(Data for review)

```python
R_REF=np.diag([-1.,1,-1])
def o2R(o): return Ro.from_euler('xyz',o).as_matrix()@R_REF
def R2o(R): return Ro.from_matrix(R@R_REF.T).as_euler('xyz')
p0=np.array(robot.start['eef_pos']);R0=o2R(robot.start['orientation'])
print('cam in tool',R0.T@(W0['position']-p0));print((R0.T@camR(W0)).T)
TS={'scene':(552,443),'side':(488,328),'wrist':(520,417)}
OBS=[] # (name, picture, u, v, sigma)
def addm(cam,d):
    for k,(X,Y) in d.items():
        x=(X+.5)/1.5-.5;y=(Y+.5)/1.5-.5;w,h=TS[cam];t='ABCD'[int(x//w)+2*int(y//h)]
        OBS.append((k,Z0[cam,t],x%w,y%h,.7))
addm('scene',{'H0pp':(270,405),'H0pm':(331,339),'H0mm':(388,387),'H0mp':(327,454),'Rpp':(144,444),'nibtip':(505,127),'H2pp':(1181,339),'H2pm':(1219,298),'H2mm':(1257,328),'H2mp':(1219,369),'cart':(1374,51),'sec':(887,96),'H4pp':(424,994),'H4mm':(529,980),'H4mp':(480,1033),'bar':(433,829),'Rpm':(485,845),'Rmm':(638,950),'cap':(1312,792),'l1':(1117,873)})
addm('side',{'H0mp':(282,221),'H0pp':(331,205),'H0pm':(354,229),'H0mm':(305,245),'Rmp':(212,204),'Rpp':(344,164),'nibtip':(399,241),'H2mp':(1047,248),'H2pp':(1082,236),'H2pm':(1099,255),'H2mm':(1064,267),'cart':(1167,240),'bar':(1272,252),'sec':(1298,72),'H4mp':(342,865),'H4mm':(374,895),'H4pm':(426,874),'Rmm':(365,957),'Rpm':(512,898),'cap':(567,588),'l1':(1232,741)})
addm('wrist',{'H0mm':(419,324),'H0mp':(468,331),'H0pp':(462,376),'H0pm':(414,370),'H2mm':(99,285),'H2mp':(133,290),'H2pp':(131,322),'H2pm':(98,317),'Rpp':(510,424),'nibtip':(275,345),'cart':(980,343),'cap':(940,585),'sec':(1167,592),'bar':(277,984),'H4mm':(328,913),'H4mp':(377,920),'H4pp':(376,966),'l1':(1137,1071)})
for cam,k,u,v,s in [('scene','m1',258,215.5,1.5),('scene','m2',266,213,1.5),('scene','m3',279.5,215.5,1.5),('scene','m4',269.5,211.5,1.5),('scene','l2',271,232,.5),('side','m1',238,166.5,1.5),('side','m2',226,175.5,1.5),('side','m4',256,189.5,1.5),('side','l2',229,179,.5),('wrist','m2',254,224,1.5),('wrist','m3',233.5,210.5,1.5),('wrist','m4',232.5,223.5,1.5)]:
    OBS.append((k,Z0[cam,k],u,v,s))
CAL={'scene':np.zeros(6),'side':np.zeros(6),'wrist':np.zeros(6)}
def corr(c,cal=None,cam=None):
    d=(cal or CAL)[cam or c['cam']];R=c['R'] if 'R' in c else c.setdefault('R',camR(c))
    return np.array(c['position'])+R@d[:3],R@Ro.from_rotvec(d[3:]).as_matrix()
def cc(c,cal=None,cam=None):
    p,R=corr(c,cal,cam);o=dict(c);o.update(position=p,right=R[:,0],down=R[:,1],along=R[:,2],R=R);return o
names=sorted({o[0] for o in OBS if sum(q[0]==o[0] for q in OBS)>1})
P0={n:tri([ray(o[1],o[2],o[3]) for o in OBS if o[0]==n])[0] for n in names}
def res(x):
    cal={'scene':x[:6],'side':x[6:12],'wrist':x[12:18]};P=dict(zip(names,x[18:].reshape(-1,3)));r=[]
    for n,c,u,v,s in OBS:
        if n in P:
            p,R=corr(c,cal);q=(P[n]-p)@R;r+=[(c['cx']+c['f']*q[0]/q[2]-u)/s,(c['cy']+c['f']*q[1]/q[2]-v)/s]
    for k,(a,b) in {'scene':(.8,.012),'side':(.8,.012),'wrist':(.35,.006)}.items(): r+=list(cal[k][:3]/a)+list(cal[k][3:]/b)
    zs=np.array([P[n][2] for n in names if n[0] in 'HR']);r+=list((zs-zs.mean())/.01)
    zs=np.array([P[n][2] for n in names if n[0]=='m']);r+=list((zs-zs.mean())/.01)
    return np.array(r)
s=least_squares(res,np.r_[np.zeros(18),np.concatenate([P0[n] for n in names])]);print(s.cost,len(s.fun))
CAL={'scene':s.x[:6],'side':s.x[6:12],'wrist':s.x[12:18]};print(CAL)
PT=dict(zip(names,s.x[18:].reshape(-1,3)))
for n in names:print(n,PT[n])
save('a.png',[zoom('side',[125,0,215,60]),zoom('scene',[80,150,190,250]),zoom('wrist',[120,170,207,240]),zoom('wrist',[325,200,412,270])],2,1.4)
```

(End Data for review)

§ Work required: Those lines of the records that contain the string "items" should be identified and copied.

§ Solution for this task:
    for k,(X,Y) in d.items():
    for k,(a,b) in {'scene':(.8,.012),'side':(.8,.012),'wrist':(.35,.006)}.items(): r+=list(cal[k][:3]/a)+list(cal[k][3:]/b)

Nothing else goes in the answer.